Она выпила воды, стало легче.
— Я тут все осмотрел на предмет путеводной нити, — начал Шеф. — Думаю, методы у нашего убийцы прежние, должен оставить нам какое-то указание, где отрубленные ноги искать. Да хватит уже, — Шеф слегка поморщился, видя, что Ингу передернуло, — возьми себя в руки.
— Долго это будет продолжаться? — вздохнула она.
— В человеческом теле частей много, — Шеф пожал плечами.
— Так и будем их собирать? Может, пора уже в полицию обратиться? Ведь он сколько народу поубивал.
— Официально это третий труп, — хмыкнул Шеф, — и что-то мне подсказывает, что его не скоро найдут. Этот парень не из тех, к кому соседи просто так в гости заходят, ты же понимаешь. Разве что кто собаку мертвую углядит. И даже если я сообщу куда следует, приедут менты местные из поселка, заведут дело. Стараться особо не станут, кому этот пьяница нужен-то?
— А если конечности всплывут? — Инга поежилась, как будто на нее повеяло могильным холодом.
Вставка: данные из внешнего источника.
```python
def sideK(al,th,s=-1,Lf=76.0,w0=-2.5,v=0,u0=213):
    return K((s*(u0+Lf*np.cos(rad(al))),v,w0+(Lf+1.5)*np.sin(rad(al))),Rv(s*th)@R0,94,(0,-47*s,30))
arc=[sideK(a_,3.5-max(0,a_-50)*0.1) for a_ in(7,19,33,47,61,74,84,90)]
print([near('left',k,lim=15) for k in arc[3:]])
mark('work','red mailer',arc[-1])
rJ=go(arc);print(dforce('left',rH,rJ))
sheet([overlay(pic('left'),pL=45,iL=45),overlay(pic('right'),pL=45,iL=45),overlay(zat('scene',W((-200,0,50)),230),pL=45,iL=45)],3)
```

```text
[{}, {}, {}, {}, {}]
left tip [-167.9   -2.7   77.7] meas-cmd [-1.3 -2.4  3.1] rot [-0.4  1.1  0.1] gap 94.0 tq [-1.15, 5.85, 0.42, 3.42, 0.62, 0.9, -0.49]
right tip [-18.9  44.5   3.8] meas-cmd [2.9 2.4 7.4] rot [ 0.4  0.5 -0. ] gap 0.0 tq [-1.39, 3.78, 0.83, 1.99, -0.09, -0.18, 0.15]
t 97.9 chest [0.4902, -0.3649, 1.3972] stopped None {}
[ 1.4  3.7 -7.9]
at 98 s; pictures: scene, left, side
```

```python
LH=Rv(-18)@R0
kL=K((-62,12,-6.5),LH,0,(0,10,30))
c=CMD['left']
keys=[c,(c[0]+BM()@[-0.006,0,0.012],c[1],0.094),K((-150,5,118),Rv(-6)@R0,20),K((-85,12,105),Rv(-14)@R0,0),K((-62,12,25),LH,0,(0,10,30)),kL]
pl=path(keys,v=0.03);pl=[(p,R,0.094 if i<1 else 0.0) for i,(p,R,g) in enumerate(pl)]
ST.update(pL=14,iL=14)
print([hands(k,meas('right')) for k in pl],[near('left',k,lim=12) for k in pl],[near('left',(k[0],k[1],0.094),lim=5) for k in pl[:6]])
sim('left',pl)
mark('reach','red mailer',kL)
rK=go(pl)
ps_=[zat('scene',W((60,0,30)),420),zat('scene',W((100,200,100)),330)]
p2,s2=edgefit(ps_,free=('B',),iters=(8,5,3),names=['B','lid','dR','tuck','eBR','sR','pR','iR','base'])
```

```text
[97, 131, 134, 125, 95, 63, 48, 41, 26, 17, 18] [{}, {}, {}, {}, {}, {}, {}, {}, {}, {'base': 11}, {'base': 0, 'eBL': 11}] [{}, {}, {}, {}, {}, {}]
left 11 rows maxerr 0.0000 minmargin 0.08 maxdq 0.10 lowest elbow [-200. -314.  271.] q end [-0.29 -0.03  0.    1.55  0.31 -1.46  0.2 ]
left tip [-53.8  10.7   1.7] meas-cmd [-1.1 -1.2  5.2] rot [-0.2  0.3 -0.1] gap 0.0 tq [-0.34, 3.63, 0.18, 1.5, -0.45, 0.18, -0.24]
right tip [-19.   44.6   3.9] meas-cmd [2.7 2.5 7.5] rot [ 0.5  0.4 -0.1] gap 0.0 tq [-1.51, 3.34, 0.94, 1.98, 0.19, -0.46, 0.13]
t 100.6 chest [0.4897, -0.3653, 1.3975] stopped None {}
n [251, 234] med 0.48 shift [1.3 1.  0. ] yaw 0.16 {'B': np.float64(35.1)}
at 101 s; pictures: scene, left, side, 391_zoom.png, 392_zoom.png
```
— Обязательно всплывут, — кивнул Шеф, — это и к гадалке не ходи. Этот тип свою партию ведет упорно.
— Но что он хочет доказать? — простонала Инга.
«И для чего он впутывает меня?» — мысленно добавила она.
— Подумаем, — пробормотал Шеф, — поразмыслю на досуге. Есть кое-какие зацепки. Ладно, пойдем отсюда, а то еще кто-нибудь машину заметит.
Во дворе он сокрушенно покачал головой, глядя на мертвое тело собаки.
— Животное-то за что? Чем ему собака не угодила?